Ford also offered to boost its payments to 401(k) retirement accounts by making a 6.4 percent contribution of all hours worked, including overtime. In addition, it would contribute $1 for each hour worked to help fund the worker’s health-care expenses in retirement.
Ford has not agreed to restore defined-benefit pensions and company-financed health care in retirement for all workers. Ford says it is also opposed to a UAW demand to guarantee that future battery factories will offer the same pay and benefits as existing factories.
It’s a significant raise though not the 40% the union wanted or the 36% they later said they would settle for.
The defined-benefit pension demand was never serious. No one thinks that kind of pension is coming back. The other demand not mentioned here is a 32-hour work week. That was also something I think the union threw in just so it could compromise by removing it later.
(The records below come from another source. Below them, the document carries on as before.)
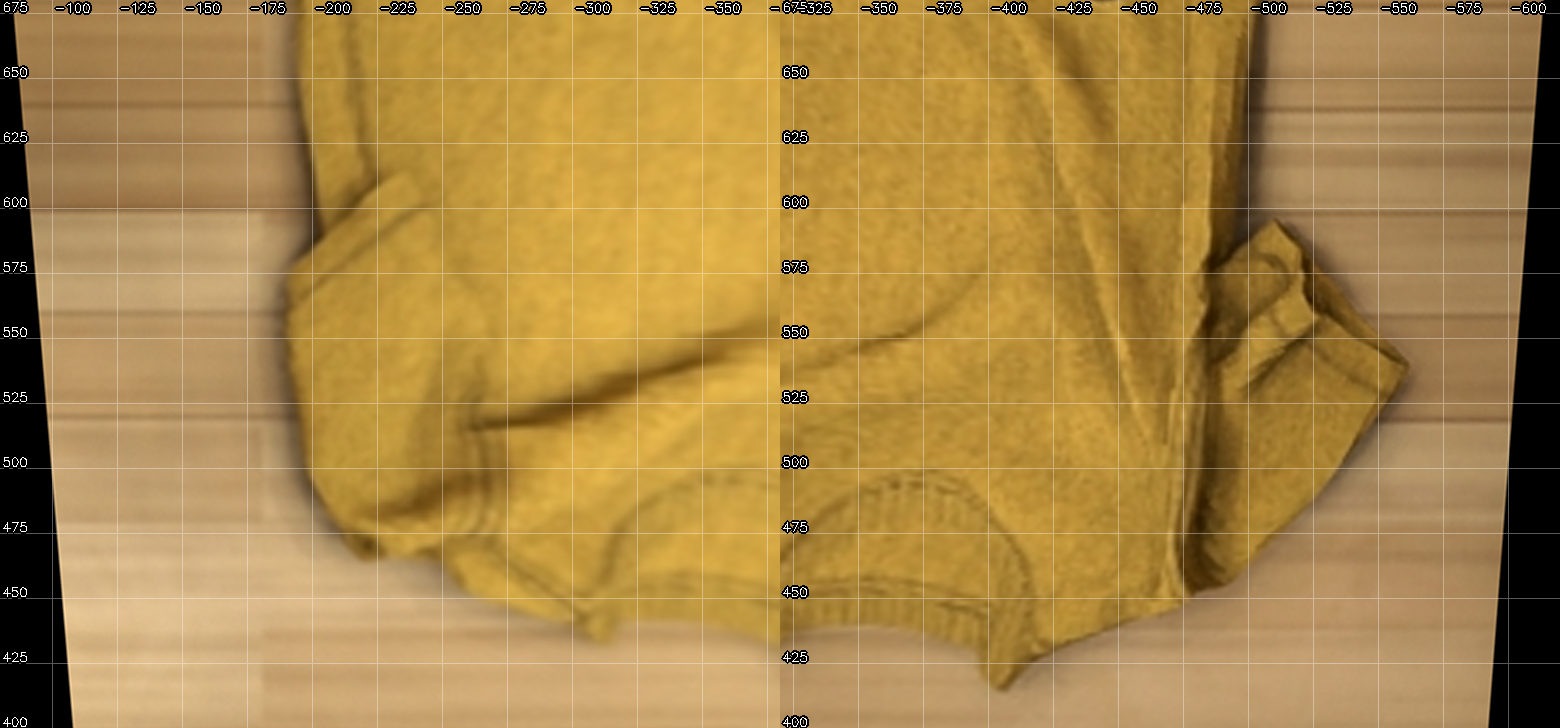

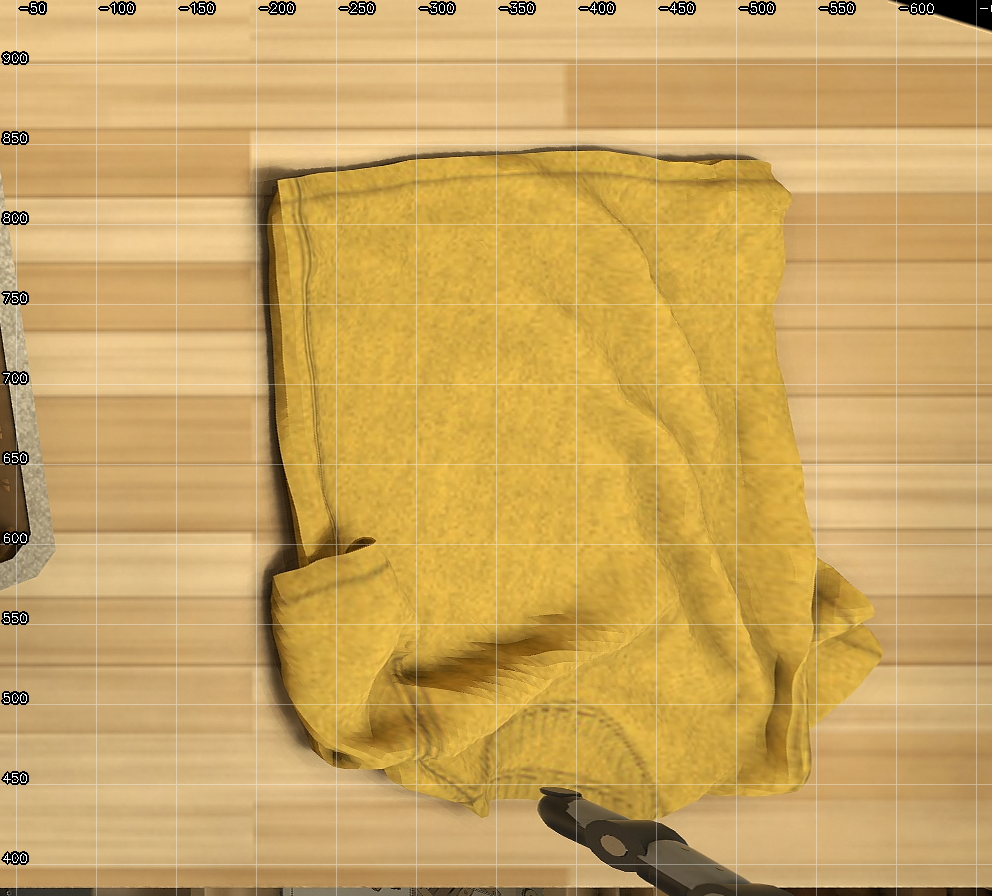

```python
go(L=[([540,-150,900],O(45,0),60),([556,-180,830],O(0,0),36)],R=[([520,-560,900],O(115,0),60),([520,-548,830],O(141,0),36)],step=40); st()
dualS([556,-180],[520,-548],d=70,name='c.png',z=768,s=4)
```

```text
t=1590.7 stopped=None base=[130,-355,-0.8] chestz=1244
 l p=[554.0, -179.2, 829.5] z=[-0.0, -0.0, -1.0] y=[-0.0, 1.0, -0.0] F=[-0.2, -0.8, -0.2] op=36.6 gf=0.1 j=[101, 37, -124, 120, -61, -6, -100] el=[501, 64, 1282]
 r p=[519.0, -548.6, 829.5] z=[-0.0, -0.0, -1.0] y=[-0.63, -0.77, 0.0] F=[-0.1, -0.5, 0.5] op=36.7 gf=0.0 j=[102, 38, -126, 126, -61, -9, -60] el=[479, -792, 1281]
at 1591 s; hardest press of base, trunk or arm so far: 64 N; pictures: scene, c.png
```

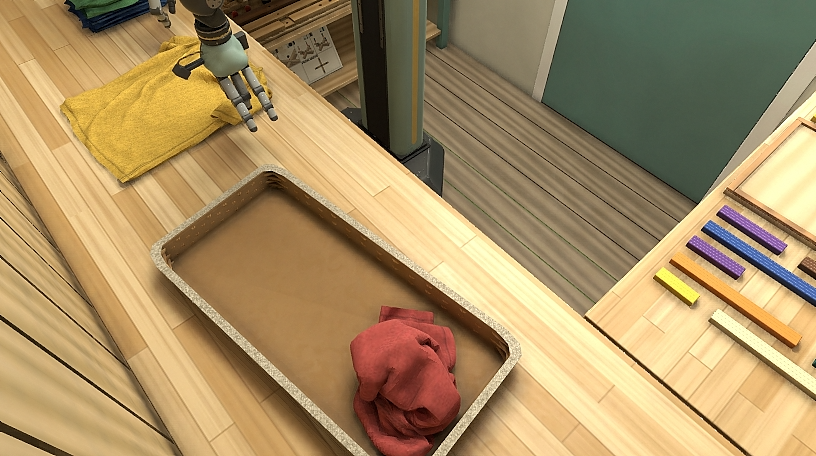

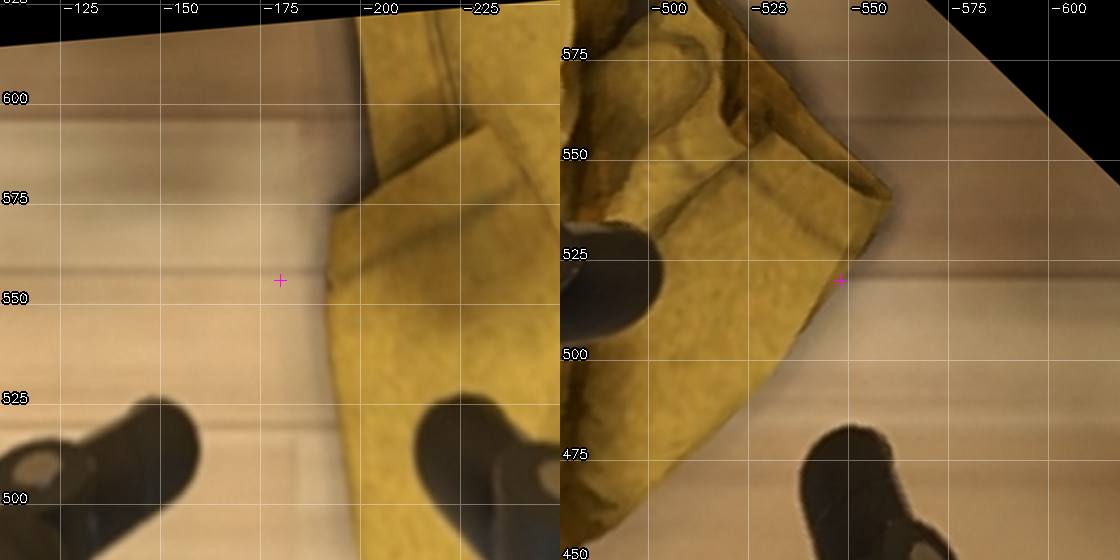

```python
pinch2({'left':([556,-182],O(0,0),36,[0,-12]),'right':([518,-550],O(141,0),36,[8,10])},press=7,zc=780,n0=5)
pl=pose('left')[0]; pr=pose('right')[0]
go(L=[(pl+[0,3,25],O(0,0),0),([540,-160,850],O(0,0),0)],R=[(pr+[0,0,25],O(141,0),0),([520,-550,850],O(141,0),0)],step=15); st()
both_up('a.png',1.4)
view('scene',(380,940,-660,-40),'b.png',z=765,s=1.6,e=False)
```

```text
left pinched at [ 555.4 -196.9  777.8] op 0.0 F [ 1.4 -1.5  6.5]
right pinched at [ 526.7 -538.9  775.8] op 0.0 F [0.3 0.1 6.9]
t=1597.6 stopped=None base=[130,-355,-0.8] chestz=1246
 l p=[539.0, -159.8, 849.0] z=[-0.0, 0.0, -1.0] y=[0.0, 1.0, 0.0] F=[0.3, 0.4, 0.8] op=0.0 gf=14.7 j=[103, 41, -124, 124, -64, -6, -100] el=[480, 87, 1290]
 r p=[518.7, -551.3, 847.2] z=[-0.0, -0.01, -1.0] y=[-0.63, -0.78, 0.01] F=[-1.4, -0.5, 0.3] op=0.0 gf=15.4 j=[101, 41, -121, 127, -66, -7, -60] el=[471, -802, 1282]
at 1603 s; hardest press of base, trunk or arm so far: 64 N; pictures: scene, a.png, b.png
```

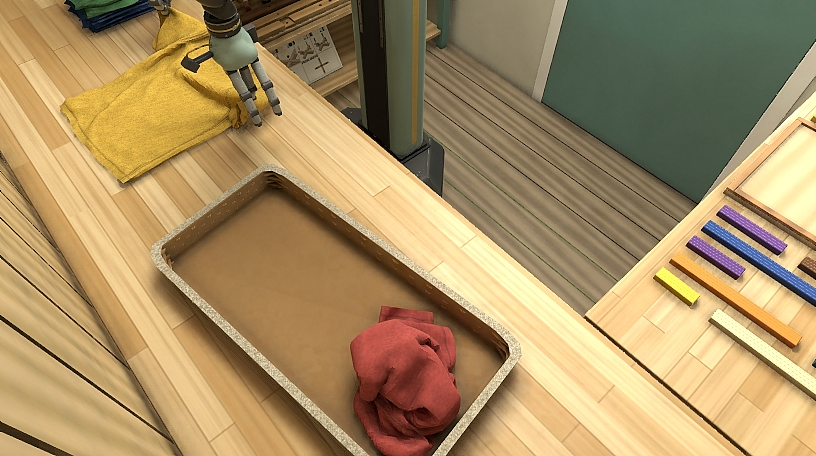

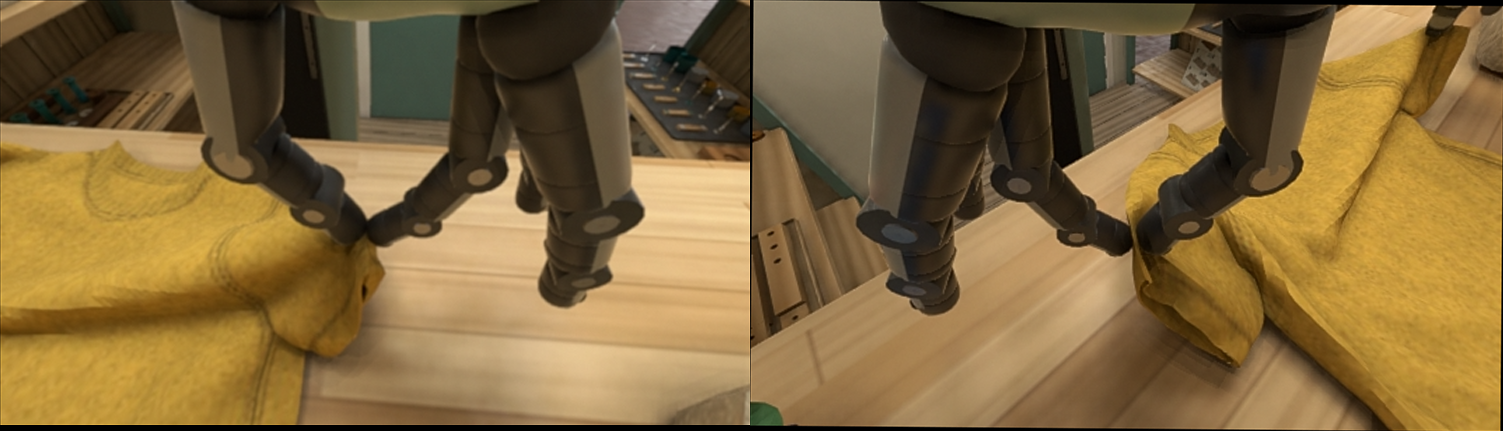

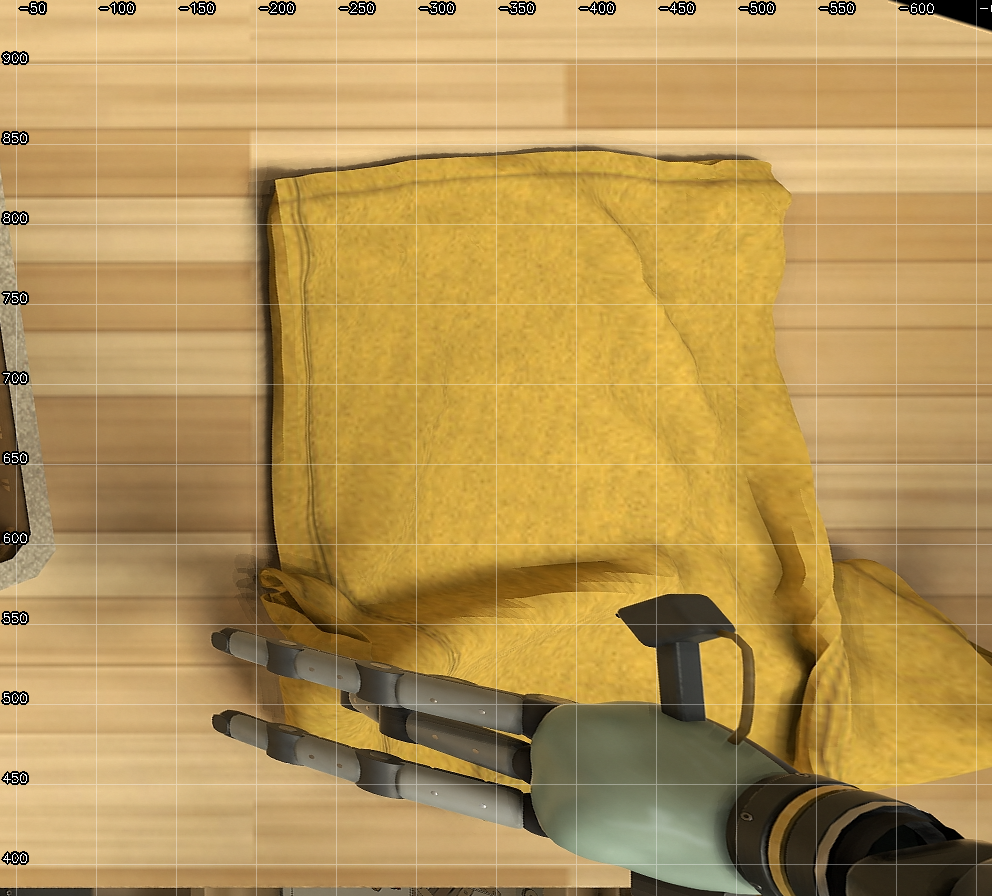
One outstanding bone of contention involves future battery factories. The UAW is rightly concerned about what happens to them as the industry moves toward more electric cars. Electric cars have a lot fewer parts and required fewer people to put them together. So the UAW is trying to get its foot in the door on battery plants.
The problem is that Ford has been losing fistfuls of money on electric cars already. They simply can’t afford to raise the price of building them if they want to have any hope of breaking even in the next few years. Q3 numbers for EV sales are just out this week and they are growing fast in the US:
Electric vehicle (EV) sales volumes set another record in Q3, as total sales of battery-powered vehicles jumped past 300,000 for the first time in the U.S. market. Year-to-date EV sales through September reached just over 873,000, putting the market firmly on track to surpass 1 million for the first time ever. The milestone will likely be achieved in November.
Total EV sales in Q3, according to an estimate from Kelley Blue Book, hit 313,086, a 49.8% increase from the same period one year ago and an increase from the 298,039 sold in Q2. Most automakers posted sizeable gains over 2022, with Volvo, Nissan, Mercedes and Hyundai delivering increases above 200%, thanks mostly to new products entering the market…
Electric vehicle sales accounted for 7.9% of total industry sales in Q3, a record and up from 6.1% a year ago and 7.2% in Q2.
So, there will be more than a million EV sales this calendar year and growth of 50% over last year. This trend is going to continue and the automakers know it. They need to move toward profitability in this sector if they want to survive.
Anyway, we’ll have to wait and see what happens now that the union has gone after the core of Ford’s business. If Ford is really at the limit then there won’t be much more they can offer. The UAW can keep the heat on but they’re just hurting the company they depend on at a certain point. It will be interesting to see who moves first.